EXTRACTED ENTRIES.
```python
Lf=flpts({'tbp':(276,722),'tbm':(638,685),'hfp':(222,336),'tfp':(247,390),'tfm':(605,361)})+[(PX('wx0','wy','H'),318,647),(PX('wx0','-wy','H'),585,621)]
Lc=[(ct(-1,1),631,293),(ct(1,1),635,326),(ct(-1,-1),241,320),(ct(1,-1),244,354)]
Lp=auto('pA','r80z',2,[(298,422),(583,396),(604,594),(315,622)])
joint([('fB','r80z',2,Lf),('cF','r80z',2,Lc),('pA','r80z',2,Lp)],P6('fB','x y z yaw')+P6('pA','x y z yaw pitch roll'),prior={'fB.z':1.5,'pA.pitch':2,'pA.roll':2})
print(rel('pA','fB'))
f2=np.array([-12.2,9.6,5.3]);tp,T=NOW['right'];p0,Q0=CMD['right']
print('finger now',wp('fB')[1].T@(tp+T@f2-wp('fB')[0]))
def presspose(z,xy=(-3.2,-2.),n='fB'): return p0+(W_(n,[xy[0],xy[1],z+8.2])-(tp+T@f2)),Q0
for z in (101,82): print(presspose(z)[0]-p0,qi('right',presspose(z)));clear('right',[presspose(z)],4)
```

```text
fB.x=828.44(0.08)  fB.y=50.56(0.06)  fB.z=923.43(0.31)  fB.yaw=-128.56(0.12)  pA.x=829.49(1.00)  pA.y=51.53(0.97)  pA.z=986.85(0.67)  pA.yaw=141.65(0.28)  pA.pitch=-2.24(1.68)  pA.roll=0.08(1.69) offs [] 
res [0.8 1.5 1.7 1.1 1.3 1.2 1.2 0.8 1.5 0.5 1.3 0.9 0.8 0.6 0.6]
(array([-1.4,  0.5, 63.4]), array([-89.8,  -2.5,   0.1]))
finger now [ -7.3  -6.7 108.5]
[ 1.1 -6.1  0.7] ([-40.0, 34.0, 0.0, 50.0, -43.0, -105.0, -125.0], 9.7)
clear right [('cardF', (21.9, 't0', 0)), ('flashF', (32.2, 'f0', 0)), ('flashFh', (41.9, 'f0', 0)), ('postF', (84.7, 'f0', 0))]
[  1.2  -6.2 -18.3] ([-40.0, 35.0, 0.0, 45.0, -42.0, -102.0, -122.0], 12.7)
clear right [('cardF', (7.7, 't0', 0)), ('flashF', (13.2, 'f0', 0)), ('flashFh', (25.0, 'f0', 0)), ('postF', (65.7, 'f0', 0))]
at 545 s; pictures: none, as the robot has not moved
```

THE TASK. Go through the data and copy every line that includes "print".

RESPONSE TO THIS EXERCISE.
print(rel('pA','fB'))
print('finger now',wp('fB')[1].T@(tp+T@f2-wp('fB')[0]))
for z in (101,82): print(presspose(z)[0]-p0,qi('right',presspose(z)));clear('right',[presspose(z)],4)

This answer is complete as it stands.